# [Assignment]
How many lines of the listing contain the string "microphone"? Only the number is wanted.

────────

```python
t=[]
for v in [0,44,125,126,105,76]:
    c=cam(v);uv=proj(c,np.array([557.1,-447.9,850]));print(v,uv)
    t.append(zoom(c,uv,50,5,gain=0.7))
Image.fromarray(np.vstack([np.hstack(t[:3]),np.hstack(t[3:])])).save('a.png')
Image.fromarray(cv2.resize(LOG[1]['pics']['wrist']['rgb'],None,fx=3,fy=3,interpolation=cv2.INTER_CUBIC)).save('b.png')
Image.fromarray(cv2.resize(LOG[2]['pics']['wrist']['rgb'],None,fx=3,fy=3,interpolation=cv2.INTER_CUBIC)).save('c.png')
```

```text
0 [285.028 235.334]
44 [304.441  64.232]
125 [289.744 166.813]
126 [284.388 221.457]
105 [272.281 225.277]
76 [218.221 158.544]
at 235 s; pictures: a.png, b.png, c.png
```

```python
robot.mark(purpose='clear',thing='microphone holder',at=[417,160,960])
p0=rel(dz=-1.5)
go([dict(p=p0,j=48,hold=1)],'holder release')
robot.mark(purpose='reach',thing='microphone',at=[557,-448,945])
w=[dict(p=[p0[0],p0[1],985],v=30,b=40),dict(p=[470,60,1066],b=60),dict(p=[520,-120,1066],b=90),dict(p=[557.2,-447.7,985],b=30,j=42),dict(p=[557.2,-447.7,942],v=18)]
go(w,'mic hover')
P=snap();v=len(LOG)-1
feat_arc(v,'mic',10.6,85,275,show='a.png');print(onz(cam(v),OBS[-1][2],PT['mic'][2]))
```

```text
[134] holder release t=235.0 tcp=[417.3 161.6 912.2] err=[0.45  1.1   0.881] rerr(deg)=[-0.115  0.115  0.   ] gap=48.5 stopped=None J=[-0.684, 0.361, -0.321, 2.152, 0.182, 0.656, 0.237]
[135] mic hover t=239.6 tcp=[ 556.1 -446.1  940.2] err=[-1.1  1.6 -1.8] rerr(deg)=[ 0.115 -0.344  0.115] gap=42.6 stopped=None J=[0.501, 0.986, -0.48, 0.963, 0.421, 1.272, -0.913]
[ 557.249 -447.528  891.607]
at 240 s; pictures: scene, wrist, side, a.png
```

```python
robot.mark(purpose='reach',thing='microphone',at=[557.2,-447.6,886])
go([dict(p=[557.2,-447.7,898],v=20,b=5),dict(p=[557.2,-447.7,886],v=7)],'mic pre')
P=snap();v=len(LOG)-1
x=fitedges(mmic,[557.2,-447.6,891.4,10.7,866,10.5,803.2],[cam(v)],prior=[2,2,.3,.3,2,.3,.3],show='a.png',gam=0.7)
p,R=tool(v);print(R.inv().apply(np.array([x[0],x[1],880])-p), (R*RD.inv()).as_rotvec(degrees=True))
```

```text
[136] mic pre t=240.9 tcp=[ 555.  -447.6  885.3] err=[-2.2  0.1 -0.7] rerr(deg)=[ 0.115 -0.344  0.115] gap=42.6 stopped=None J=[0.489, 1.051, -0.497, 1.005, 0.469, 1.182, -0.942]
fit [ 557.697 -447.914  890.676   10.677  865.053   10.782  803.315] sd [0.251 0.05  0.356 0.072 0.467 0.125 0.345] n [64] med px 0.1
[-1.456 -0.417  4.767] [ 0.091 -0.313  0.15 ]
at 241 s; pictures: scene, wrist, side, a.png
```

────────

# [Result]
3